High Expectations for the Battlefield 1 Campaign ‘War Stories’

I don’t know about you, but single player campaigns in military shooters are largely forgettable. For many, multiplayer is where the meat of the experience is and a campaign is there to satisfy a small portion. Outside of a handful of titles like the Bad Company games and some earlier Infinity Ward Call of Duty games (I’m looking at you Captain Price), these campaigns largely exist just to exist.

Typically, they break down in the same way, where a generic soldier type either faces some adversity, gets promoted under dire circumstances, or fights back against the odds. Generally speaking, this protagonist acts like a first person shell so the player can add in their own personality to the experience. Ultimately for me, these experiences end up being hollow and forgettable.

Battlefield 1 sniper

I mean, can you even remember the name of a character or the protagonist from Battlefield 3 and 4? I’ll wait…

Hey, no cheating! Close that Wikipedia page, and no Googling it!

While the gameplay is fun, the story just isn’t memorable as many players simply ignore the campaign in order to dive into the multiplayer portion. I know a good many people who took this route with Call of Duty: Black Ops 3.

While I applaud DICE for moving the timeline out of the near-future era that studios seem to be in love with these days, my feelings over the campaign for Battlefield 1 didn’t change. I’m glad it’s there, but multiplayer is the focus. That feeling pretty much evaporated however once they revealed what they were attempting to do with the single player experience this time around.

DICE, you have my attention.

Frankly, I’m a big fan of what DICE is attempting to do with this single player campaign. Instead of putting players in the shoes of a human shell named Gruff McShooter who’s taking part in a single large scale conflict, they’ve decided to take a different approach entirely. In an effort to respectfully depict The Great War, players will be stepping into the shoes of multiple characters during the war.

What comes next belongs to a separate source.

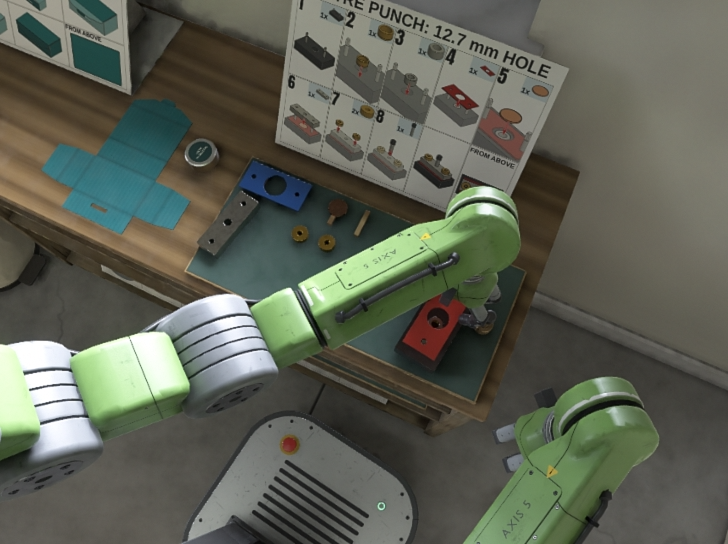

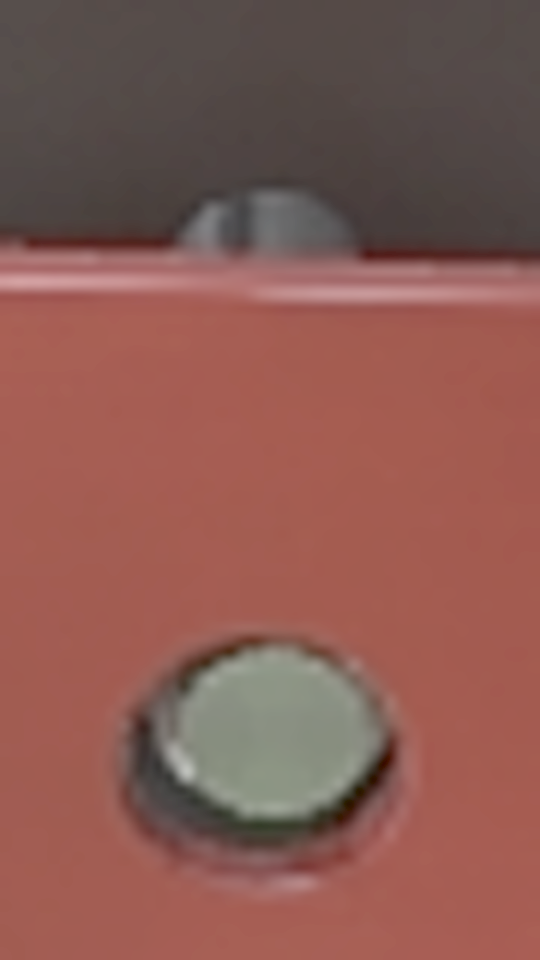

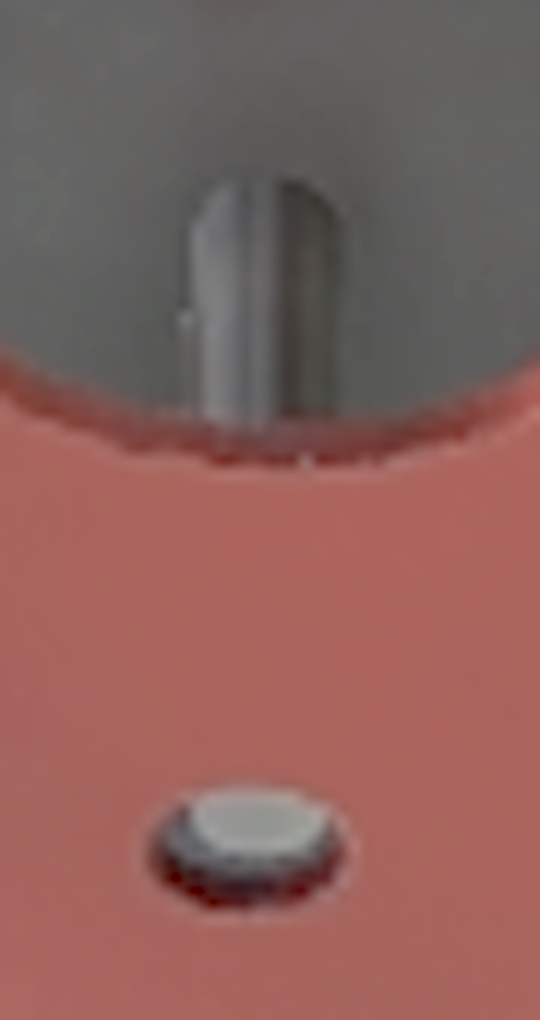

This is intentional, placing more of a focus on the perspectives of individual people, hopefully letting the player better connect with each character and telling a more personal story as well. From a gameplay perspective, it also gives DICE more opportunity to inject some more variety into the experience as players will be hoping to different locations during the campaign.

The trailer gives a great sneak peak at some of the characters you’ll be seeing and what they’re up against. Lawrence of Arabia looks to have an integral role as his Arab rebels face off against the overwhelming forces of the Ottoman Empire. Other stories involve a dysfunctional British Mark V tank squadron, an ace pilot and his photographer over the Western front, an Italian Arditi squad battling on the Alps, and a group of ANZAC soldiers taking part in the Gallipoli landings.

What I really like about the trailer though is how it puts a greater focus on humanity during this conflict. The last shot where an Allied and Central soldier aim their guns at each other, manages to say a ton even without any words being spoken. While these two are enemies, you can see that both are clearly looking for a reason to not fire their weapon even as they’re surrounded by bodies and a torn up landscape.

I got a strong Band of Brothers vibe from the trailer, as the campaign looks to tap into more personal and emotional stories. Seeing the mindset and how the war affects these characters will hopefully provide a more memorable and engaging experience than a typical militaristic FPS games have in the past.

Personally, I’m excited to dive in to this in a couple of weeks. I’m glad DICE is trying something different here, and I really hope this pays off. Thankfully there isn’t too much more time until we finally find out if this change in design worked.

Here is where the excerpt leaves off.